Right. I'm in my third year. We don't have PhD coursework here so the whole thing is supposed to be finished by the end of the third year, although people commonly take an extra six months. It would be nice to have had some coursework at the beginning particularly since undergraduate theory courses are so woeful, and the understanding of theory that some PhDs seem to have early in the process is similarly woeful.
 
ethnographic grounded theory study

No! Extended case method! ;)
...
Gawd does the Berkeley program run lengthily. Par is finishing the masters and quals by year 4.
...
And you guys don't begin with theory coursework? Odd...
...
And I'm counting 4+ social theory buffs. ;)

ebola
 
I should check out more of the extended case method stuff. I have only read a little bit of Burawoy and sat through a talk of his at UCB earlier this (school) year. However, it's kind of hard not to do something grounded theory related at the school the created grounded theory. ha.

I think my program's average length is something like 5-6 years. 3 years course work and then you work on your research until you are finished!
 
Grounded theory is an epistemological crock really. It comes from the time when qualitative researchers were saying "look everyone, we are rigorous too, just like the number crunchers." The idea that your codes come purely from your data is an inductivist fable. I try to avoid methodological niches like this ("I'm using an X method approach" or whatever). I'm doing qualitative work. That's enough for me.

ebola? said:
And you guys don't begin with theory coursework? Odd...

Yeah that's how it is in Australia. Three years, and you have to learn all your theory by yourself, and write the thesis (and publish) in those three years. My understanding is that the quality of Australian theses is internationally competitive, but I'm not sure where I stand on the coursework idea overall.
 
Grounded theory is an epistemological crock really. It comes from the time when qualitative researchers were saying "look everyone, we are rigorous too, just like the number crunchers." The idea that your codes come purely from your data is an inductivist fable. I try to avoid methodological niches like this ("I'm using an X method approach" or whatever). I'm doing qualitative work. That's enough for me.
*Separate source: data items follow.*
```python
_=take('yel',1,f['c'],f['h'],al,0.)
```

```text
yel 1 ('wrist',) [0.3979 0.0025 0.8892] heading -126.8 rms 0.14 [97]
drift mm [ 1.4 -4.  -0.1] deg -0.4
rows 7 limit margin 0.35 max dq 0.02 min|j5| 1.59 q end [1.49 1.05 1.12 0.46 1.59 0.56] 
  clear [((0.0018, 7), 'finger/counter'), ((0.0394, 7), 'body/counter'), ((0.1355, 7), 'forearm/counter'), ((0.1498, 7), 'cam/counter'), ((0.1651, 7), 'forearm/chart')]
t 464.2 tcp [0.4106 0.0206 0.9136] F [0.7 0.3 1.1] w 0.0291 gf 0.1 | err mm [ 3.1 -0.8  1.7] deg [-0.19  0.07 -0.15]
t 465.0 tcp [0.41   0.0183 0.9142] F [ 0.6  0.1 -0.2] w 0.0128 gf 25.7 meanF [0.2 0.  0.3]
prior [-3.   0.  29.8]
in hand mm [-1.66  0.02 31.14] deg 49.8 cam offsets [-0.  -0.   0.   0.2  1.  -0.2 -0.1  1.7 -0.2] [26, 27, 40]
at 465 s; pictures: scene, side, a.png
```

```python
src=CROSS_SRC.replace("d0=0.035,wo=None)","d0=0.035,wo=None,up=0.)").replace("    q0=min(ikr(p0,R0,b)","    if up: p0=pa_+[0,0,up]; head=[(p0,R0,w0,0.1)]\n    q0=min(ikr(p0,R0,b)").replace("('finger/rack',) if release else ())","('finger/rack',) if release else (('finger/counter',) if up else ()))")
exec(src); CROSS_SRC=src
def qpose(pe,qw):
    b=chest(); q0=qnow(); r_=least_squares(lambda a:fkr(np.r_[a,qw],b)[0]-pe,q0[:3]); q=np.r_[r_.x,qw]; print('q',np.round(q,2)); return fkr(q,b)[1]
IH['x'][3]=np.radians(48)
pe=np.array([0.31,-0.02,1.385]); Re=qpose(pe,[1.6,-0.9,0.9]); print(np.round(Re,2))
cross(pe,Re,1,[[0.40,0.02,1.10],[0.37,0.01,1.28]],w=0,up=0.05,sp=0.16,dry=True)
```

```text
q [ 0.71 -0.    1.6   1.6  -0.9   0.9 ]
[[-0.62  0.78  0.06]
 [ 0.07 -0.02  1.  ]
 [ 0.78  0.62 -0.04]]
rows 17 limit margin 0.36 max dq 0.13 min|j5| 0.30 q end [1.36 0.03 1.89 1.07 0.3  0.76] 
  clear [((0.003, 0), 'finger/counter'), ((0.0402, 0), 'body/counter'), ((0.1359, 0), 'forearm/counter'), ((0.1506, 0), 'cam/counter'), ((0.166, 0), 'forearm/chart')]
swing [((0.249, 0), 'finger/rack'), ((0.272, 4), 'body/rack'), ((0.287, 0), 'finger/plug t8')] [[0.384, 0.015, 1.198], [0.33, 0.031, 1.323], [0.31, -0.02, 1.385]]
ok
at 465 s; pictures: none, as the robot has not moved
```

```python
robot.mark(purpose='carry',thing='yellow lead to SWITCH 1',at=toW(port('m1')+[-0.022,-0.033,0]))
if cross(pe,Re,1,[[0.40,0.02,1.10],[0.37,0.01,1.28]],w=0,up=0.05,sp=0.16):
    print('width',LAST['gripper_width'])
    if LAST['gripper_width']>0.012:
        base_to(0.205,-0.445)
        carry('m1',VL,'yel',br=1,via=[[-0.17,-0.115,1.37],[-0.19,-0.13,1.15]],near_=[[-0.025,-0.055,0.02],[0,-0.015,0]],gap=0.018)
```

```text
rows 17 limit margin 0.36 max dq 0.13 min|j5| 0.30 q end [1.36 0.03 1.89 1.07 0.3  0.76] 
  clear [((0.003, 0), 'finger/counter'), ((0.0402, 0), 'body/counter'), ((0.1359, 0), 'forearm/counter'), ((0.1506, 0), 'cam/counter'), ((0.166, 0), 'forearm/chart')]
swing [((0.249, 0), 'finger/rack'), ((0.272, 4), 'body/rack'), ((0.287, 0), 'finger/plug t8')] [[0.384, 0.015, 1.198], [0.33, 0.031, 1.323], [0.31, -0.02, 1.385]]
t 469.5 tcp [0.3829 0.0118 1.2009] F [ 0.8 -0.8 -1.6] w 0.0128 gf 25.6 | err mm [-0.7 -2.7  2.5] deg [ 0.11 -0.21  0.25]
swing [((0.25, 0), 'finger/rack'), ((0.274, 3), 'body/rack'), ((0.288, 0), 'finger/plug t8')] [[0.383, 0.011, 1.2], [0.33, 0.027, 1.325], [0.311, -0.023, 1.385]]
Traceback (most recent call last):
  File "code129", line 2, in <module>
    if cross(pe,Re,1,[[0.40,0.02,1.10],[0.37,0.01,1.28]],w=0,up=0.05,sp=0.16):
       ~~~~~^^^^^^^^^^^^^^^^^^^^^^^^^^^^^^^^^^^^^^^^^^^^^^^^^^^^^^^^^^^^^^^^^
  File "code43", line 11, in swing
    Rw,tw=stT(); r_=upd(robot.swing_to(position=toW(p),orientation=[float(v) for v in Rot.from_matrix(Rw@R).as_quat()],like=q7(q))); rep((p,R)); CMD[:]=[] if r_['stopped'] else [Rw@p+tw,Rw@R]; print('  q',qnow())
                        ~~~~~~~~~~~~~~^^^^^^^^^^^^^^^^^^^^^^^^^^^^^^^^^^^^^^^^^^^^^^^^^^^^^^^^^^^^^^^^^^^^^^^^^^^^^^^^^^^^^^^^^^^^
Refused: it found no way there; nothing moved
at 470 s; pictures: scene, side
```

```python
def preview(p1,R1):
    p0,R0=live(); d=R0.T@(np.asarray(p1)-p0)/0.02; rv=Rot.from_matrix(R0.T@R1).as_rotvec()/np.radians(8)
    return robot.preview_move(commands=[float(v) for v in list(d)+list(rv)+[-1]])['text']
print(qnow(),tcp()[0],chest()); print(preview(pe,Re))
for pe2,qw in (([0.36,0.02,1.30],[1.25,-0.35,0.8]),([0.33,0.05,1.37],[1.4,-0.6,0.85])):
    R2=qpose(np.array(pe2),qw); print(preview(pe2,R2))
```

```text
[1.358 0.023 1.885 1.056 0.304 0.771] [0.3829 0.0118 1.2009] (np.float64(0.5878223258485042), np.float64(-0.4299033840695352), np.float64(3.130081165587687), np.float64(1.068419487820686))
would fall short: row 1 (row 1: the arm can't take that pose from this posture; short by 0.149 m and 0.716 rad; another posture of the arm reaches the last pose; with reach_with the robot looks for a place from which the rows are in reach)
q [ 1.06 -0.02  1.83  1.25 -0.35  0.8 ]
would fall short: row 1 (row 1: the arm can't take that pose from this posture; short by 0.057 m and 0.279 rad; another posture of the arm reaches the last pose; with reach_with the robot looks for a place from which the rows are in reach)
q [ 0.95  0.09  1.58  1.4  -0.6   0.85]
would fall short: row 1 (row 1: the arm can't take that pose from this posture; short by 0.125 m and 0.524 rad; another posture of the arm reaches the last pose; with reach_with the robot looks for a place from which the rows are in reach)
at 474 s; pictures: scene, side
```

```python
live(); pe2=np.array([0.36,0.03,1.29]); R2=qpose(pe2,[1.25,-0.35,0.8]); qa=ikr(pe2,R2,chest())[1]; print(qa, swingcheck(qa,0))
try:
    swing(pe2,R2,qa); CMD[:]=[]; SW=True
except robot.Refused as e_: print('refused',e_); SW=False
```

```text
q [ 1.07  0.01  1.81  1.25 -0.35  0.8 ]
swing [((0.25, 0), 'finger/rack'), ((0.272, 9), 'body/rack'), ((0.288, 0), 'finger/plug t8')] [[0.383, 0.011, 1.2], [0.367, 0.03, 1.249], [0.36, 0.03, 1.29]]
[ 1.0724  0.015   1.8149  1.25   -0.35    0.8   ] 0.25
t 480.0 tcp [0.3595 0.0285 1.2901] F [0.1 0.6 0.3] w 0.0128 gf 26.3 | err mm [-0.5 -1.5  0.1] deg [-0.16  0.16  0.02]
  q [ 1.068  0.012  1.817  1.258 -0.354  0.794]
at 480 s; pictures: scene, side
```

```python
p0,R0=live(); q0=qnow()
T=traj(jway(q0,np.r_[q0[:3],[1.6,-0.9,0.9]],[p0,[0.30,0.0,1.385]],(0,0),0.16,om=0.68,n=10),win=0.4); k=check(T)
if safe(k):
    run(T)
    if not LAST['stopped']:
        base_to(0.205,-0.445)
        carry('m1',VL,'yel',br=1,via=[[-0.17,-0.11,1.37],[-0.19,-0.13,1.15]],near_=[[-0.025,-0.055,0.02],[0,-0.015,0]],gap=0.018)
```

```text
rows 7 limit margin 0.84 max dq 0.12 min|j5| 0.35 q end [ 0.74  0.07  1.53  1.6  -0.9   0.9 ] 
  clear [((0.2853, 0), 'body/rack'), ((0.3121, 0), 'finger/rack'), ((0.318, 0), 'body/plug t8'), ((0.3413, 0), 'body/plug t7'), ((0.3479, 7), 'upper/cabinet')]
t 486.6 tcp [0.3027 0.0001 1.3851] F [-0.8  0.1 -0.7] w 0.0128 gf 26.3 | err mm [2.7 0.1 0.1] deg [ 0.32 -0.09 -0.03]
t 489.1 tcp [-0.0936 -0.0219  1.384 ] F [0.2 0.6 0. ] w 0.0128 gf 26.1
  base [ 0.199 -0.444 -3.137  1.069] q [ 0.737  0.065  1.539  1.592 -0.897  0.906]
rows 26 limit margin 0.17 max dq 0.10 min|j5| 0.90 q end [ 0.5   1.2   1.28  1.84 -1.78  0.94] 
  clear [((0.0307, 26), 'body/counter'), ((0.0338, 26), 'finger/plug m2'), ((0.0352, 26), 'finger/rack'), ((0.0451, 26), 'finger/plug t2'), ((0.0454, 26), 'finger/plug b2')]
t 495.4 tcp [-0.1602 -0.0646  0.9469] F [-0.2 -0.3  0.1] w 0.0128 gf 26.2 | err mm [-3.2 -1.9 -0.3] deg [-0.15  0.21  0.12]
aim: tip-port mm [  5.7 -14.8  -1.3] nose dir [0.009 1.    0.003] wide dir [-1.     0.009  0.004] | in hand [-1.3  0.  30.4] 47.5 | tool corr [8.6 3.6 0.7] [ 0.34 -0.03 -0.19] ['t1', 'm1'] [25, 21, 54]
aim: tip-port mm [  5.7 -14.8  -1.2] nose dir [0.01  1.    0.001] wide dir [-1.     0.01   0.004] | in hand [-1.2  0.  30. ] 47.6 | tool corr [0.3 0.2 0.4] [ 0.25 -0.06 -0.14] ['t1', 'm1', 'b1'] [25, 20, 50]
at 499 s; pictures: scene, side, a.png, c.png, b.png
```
I agree (mostly) with this statement. However, it would make my life even harder if I just told the IRB and my advisor that I am just doing "qualitative work." So I play the game and tell them something open enough to give me theoretical and methodological wiggle room but "understandable" enough to get me into the field. I have already had problems with one of the research gatekeepers for saying I want to do a grounded theory ethnography and my research proposal too theoretically.
 
Oh right yeah IRBs. Well they don't know anything about epistemology. You can just feed them whatever bullshit sounds acceptable and then do it properly later on. Ultimately it makes no difference, if they want a buzzword like 'grounded theory' then they can have it.